After our link to the event ticketing disappointment on Monday, Tyler Cowen at Marginal Revolution provides an economic view on the tickets to the hottest Broadway show at the moment – Hamilton.

What Went Wrong?Rosenberg’s presentation at the Mauldin Economics conference.

Pathetic Passwords

In a world in which even Mark Zuckerberg’s social media accounts are at risk, it is best to keep your internet security tight. Despite that reality, the 10 most popular passwords on LinkedIn are nothing short of pathetic…

Diversion: The best drone footage of the year so far. Via Gizmodo

LULU – COMPANY NEWS

Lululemon Athletica (LULU) reported profits that came in below analyst expectations as the athleisure segment seems to be losing momentum.

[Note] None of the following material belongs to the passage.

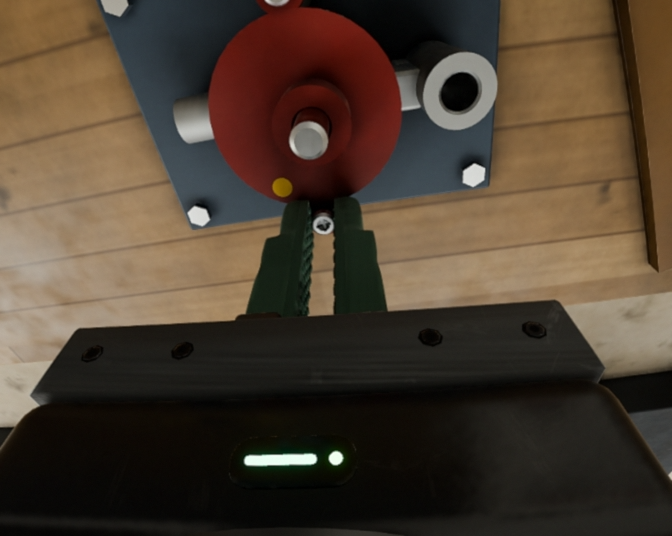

The company continues to focus on efficiency and innovation as the catalysts for future growth. Suncor is issuing a bought deal at $35 a share, a 4% discount from yesterday’s closing price. The proceeds will be used to fund the Syncrude joint venture and reduce the debt load. They could also use the funds to make strategic acquisitions. It is said that Telus was looking at Manitoba Telecom before BCE made a bid for the company. That transaction has heightened expectations that Sask Tel will be the next target of the big three wireless providers in Canada.

COMMODITIES

Gold prices are up again this morning rising $13 in premarket trading. The dollar continues to pull back as expectations for a June rate hike have fallen to zero; this has given the boost to gold prices.  Oil prices are on the brink of breaking through $51 a barrel for WTI pricing this morning, the highest level since last summer. U.S. supplies continue to be reined in and supply continues to come offline, reducing the massive supply glut. Repair work in Nigeria has begun to fix a major Royal Dutch Shell pipeline that was blown up by rebels.

FIXED INCOME AND ECONOMICS

As U.S. equities reach spitting distance of new record highs, it’s worth noting that corresponding high yield markets are nowhere near to reaching a similar summit just yet. The iShares iBoxx High Yield Bond ETF (HYG) is still 6% away from their 52 week high, closing yesterday at $84.25 and trading lower in the pre-market. If you want to talk about records, the same index is more than 13% shy of their all-time high set in mid-2014. At the same token, the 5 year Markit CDX HY Spread Index is trading at +416.1 basis points over similar term Treasury benchmarks at time of writing. That’s three bps tighter from yesterday’s close and almost 190 bps narrower from the calamitous intraday high reached in February. Not bad at all. However, it is worth pointing out that the same index is barely improved from the riskiness touched during last August’s flash crash and is well wider of the +350.0 bps range that it averaged inn 2015 prior to the sell-off. You want to talk records? Like HYG, that also occurred in mid-2014 when it touched a spread of just +291.0 bps over Treasuries. Still lots of room for improvement here for the asset class and validating those who believe the recent equity strength is not being confirm by the junk bond market.

Canadian housing starts numbers for May showed that builders slowed slightly in the construction of new homes, currently at an annualized pace of 188.6K starts from 191.4K prior.